For veteran blog readers, there’s no distinction there.

So, who can name a free and secure state, that doesn’t have a well regulated militia?

Heh, just because your party is a bunch of nutbags, don’t try to ruin the Democratic party too. :smiley: I just don’t think privitization is the panacea Libertarians believe it to be.

Age Quod Agis:

It’s not about scoring political points, but assessing the actual threat.

If the Republican mainstream achieves its policy goals on abortion, will women who have gotten pregnant accidentally be able to get abortions? No.

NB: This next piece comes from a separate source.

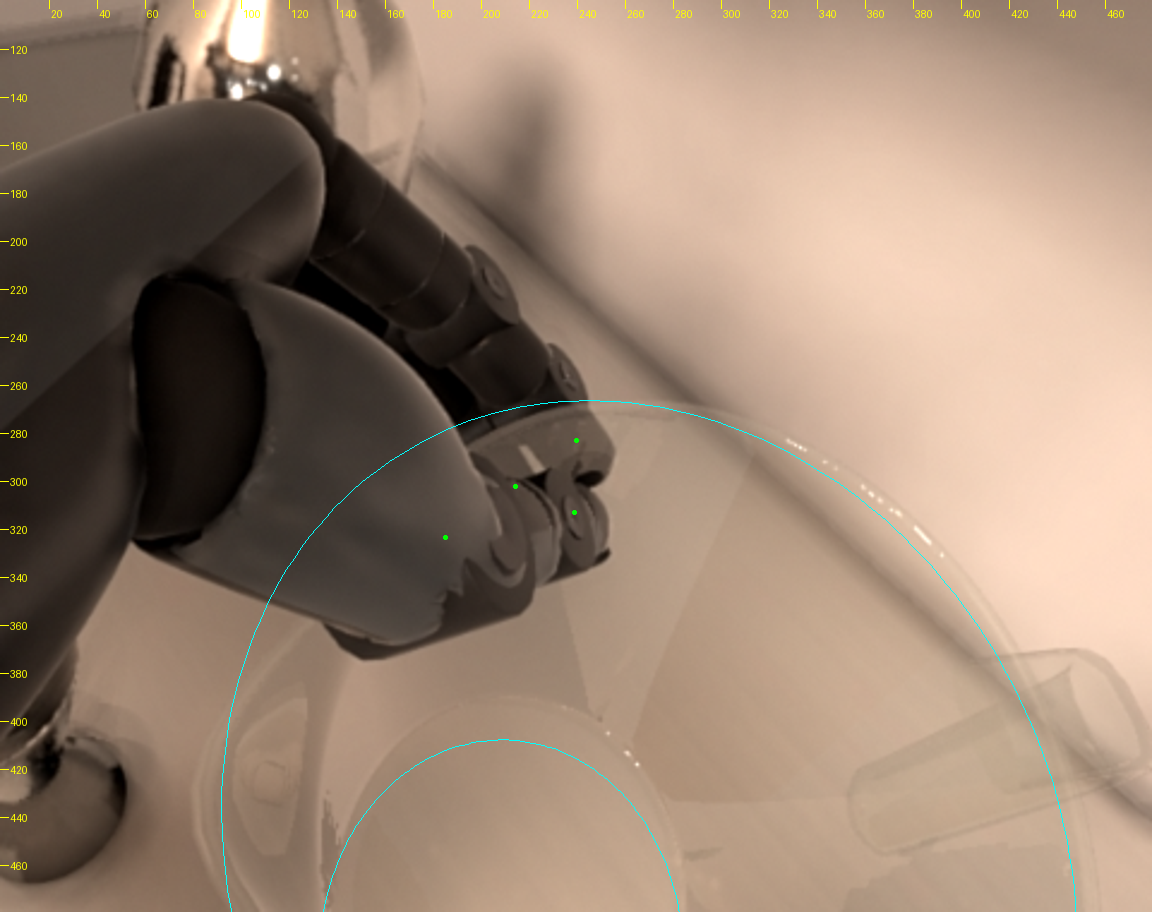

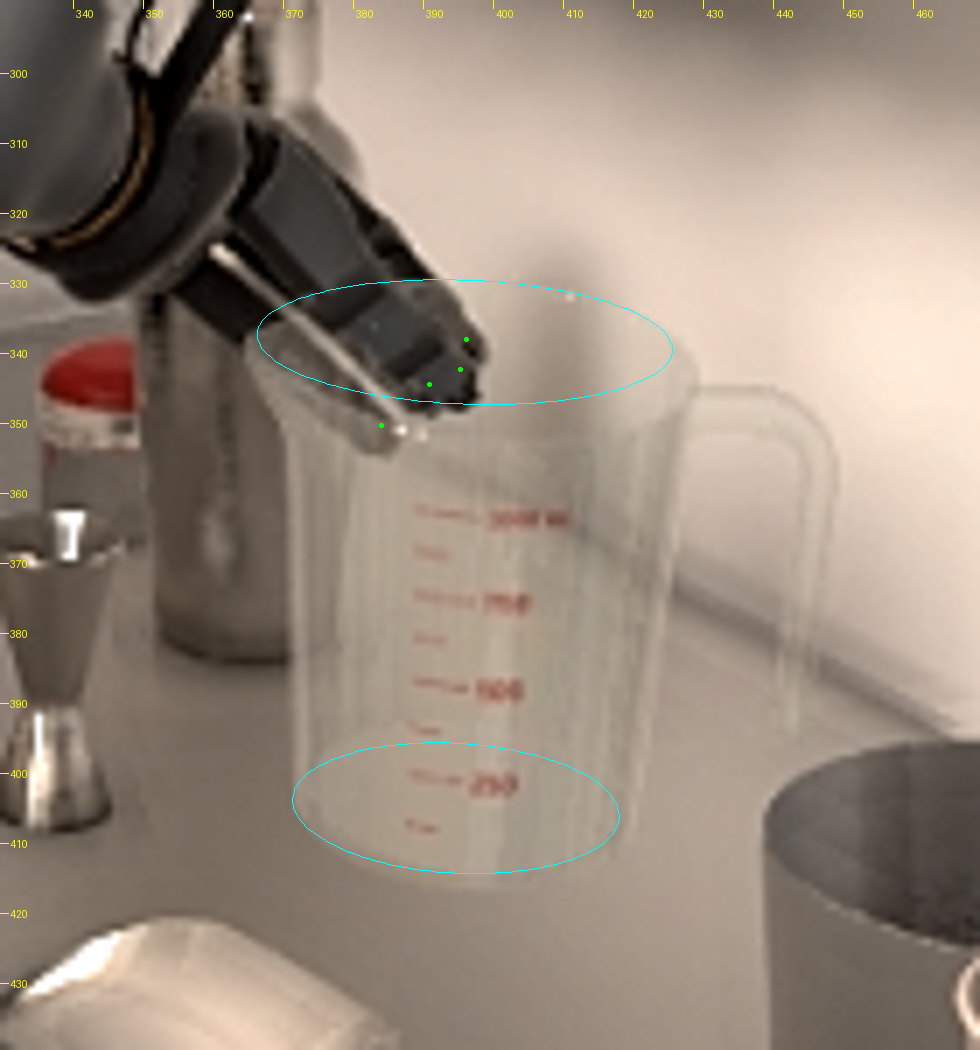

If the Democrat mainstream achieves its policy goals on guns, will Americans still be ale to buy or keep rifles, pistols and shotguns? Yes.

No point, really. It’s where I had gotten my source for the reply to ITR earlier in this thread.

Are not Kennedy Schumer and Feinstein leadership in the democratic party? If so then how far is the mainstream away from them?

I really thought that I was gonna get ripped for the stuff I posted in post #88, but then again, maybe not. I know it’s hard for our opposition to keep a straight face when they start laughing about the “slippery slope”. We’re just a bunch of anachronistic doofus’s, ain’t we?

You did get ripped. You quoted a columnist as supposedly representing the Democratic party platform, and it was pointed out how silly that was.